There was something so child-like in the way Gojyo said those words that it made him look away. His fingers shaking, he quickly tipped the fluid from the vial and onto his hand. It was gun-oil, but it would have to do. He reached for his erection, breath hitching at the pleasure of his own touch. He couldn't wait any longer. His hands gripping wells into Gojyo's hips, he pushed inside in one hard thrust.
Uttering a low cry, Gojyo's head tossed back, his body arching like a bow. Hakkai dug his fingers even deeper into skin, his own body quivering uncontrollably from *not* moving, as he waited for Gojyo's agony to pass. Their breathing was ragged; great tearing gasps wrenched from them as they held each other.
"Now…please, Hak…" Gojyo's legs rose and curled over Hakkai's shoulders.
He gritted his teeth and moved. Long, slow thrusts at first, seeking the rhythm that could ease the union, until he could hold back no longer and gave himself to his need.

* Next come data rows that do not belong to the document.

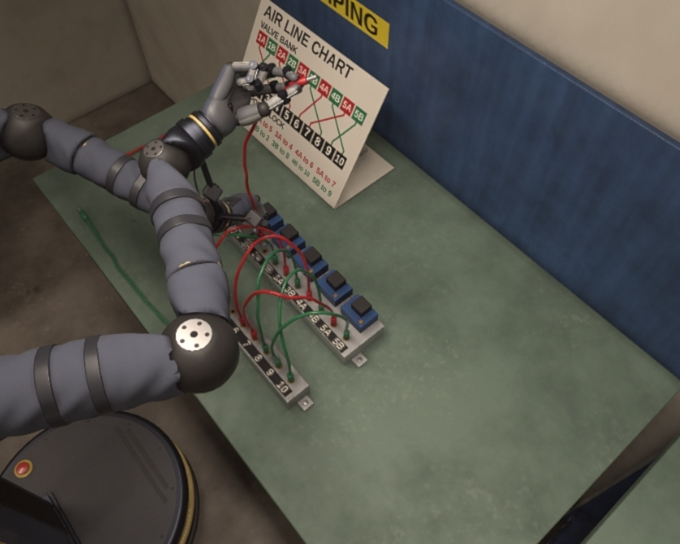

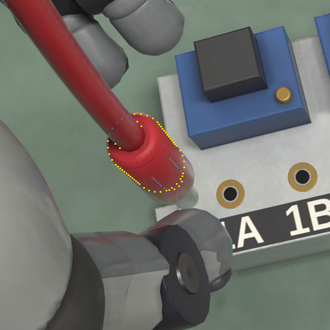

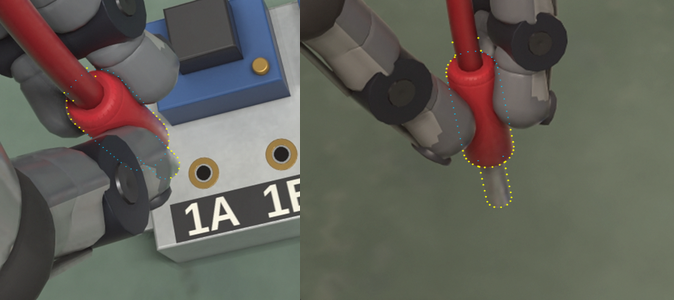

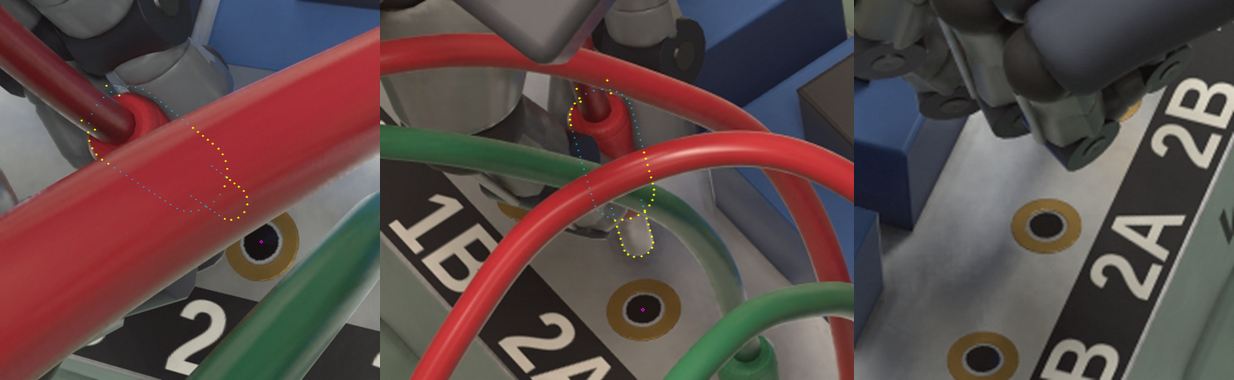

The mattress heaved with their moving bodies. Hakkai drove back and forth into the tight clench around him, his mind only just coherent enough to slide a hand between them to curve around heated flesh, stroking it in time to their coupling. Gojyo's eyes were clenched shut, hair strewn in dampened strings across his face, as he lifted his hips to meet each thrust.
They lost themselves to the ceaseless pace, urged on towards the completion they both needed so badly. For this night, it did feel like they were outside of the world, with only the unbearable pain and pleasure of flesh, the pounding of blood in their ears, and the dull roar of the merciless rain as accompaniment. And when release finally did come within grasp, they clutched wildly at it, low cries shuddering through the strangely still air.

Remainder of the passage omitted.